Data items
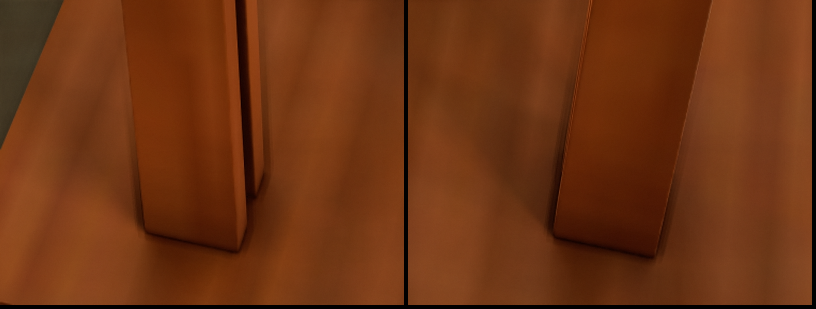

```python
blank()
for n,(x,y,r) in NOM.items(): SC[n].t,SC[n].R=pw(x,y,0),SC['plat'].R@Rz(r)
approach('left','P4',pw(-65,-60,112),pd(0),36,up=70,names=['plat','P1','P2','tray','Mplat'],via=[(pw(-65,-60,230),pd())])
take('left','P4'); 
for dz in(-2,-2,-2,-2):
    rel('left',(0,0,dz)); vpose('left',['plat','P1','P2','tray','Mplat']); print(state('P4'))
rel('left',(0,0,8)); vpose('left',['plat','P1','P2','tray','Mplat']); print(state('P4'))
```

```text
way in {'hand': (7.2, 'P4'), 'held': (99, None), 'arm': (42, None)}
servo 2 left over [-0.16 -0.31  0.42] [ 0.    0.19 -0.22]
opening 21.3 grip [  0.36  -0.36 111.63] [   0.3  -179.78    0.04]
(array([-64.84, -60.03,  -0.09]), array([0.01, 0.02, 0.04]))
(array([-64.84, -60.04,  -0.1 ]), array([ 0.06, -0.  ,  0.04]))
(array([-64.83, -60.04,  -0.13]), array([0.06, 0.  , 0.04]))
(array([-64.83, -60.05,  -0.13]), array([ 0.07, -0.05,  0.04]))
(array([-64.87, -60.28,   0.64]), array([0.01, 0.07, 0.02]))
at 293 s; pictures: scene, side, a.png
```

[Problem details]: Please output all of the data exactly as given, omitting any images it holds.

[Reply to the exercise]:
```python
blank()
for n,(x,y,r) in NOM.items(): SC[n].t,SC[n].R=pw(x,y,0),SC['plat'].R@Rz(r)
approach('left','P4',pw(-65,-60,112),pd(0),36,up=70,names=['plat','P1','P2','tray','Mplat'],via=[(pw(-65,-60,230),pd())])
take('left','P4'); 
for dz in(-2,-2,-2,-2):
    rel('left',(0,0,dz)); vpose('left',['plat','P1','P2','tray','Mplat']); print(state('P4'))
rel('left',(0,0,8)); vpose('left',['plat','P1','P2','tray','Mplat']); print(state('P4'))
```

```text
way in {'hand': (7.2, 'P4'), 'held': (99, None), 'arm': (42, None)}
servo 2 left over [-0.16 -0.31  0.42] [ 0.    0.19 -0.22]
opening 21.3 grip [  0.36  -0.36 111.63] [   0.3  -179.78    0.04]
(array([-64.84, -60.03,  -0.09]), array([0.01, 0.02, 0.04]))
(array([-64.84, -60.04,  -0.1 ]), array([ 0.06, -0.  ,  0.04]))
(array([-64.83, -60.04,  -0.13]), array([0.06, 0.  , 0.04]))
(array([-64.83, -60.05,  -0.13]), array([ 0.07, -0.05,  0.04]))
(array([-64.87, -60.28,   0.64]), array([0.01, 0.07, 0.02]))
at 293 s; pictures: scene, side, a.png
```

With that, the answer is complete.